The opening reception of a year-long celebration of the 75th Anniversary of Frank Lloyd Wright's Taliesin West was held at the Phoenix Art Musuem in February of this year and highlighted the TIME, PLACE AND PEOPLE exhibit at the Museum.   Frank Lloyd Wright: Organic Architecture for the 21st Century explored the tenets of Wright’s organic architecture—appropriateness to time, place and people—through the current perspective of green building; specifically the concepts of energy, materials, site, climate, space efficiency, pre-fabricated technology, transportation and urban planning.

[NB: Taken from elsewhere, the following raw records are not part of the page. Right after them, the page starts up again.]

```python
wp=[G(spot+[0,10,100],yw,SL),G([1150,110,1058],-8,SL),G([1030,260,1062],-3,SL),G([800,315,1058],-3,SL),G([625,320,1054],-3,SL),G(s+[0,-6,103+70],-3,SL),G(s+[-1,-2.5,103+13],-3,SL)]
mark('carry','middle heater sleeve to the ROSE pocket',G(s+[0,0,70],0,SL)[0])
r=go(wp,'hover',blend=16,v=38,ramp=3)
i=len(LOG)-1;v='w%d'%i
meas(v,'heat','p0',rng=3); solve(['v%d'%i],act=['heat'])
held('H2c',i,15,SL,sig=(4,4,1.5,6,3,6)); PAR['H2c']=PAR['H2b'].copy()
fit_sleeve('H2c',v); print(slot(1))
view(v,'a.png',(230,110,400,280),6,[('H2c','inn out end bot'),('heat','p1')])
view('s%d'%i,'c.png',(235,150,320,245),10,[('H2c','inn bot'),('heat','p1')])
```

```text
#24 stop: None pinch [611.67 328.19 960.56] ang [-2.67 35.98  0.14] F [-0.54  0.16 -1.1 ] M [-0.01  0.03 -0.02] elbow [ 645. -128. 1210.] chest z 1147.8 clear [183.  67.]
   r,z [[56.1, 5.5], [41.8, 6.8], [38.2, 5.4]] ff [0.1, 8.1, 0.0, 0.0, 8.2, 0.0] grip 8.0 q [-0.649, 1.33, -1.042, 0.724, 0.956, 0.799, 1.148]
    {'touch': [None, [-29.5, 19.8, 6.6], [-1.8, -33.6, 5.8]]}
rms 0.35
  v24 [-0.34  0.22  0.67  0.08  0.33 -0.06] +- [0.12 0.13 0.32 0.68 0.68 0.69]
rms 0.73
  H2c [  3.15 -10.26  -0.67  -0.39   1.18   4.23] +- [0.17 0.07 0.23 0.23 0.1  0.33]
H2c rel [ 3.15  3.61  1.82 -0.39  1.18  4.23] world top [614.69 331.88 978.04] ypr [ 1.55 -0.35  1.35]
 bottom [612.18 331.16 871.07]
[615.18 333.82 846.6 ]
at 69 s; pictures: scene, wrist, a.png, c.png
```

The exhibition, from Dec. 18,, 2011 to April 29, 2012,  highlighted many triumphs of Wright’s career including Unity Temple (Oak Park, IL, 1905), Fallingwater (Mill Run, PA, 1936), Johnson Wax Administration Building (Racine, WI, 1936, known today as the SC Johnson Administration Building), Taliesin (Spring Green, WI, 1911-59) and Taliesin West (Scottsdale, AZ, 1937-59).

 

The design of Arizona’s own Taliesin West exemplifies Wright’s architectural philosophy. The dramatic rugged landscape of the Sonoran Desert provided the inspiration for buildings that evolve and blend with the environment. Wright first came to Arizona in 1928 as a consultant for the Arizona Biltmore hotel. He returned the following year to work on another large resort commission, setting up camp near Chandler, AZ. This project fell victim to the financial collapse of the 1930s and it would be another seven years before Wright would return to the area to begin building a permanent residence, Taliesin West, 10 miles north of Scottsdale. Over the next 22 years he designed dozens of Arizona residential and commercial structures, some of which were never built, eight of which are still in use today. Celebrating Arizona’s Centennial, a special focus of the exhibition was a large-scale model and drawings of a new Arizona State Capitol building proposed by Wright in 1957.

 

The Frank Lloyd Wright Foundation will hold a Symposium and Dinner Celebration at Taliesin West in Scottsdale on Nov. 9, 2012.  Minding Design: Neuroscience, Design Education, and the Imagination, is a collaborative effort between the Frank Lloyd Wright School of Architecture and the Academy of Neuroscience for Architecture. It brings together renowned architects Juhani Pallasmaa and Steven Holl with scientists Iain McGilchrist and Michael Arbib to explore the implications of these advances on the education of those who design our built world. The event, also, celebrates the 75th Anniversary of Taliesin West.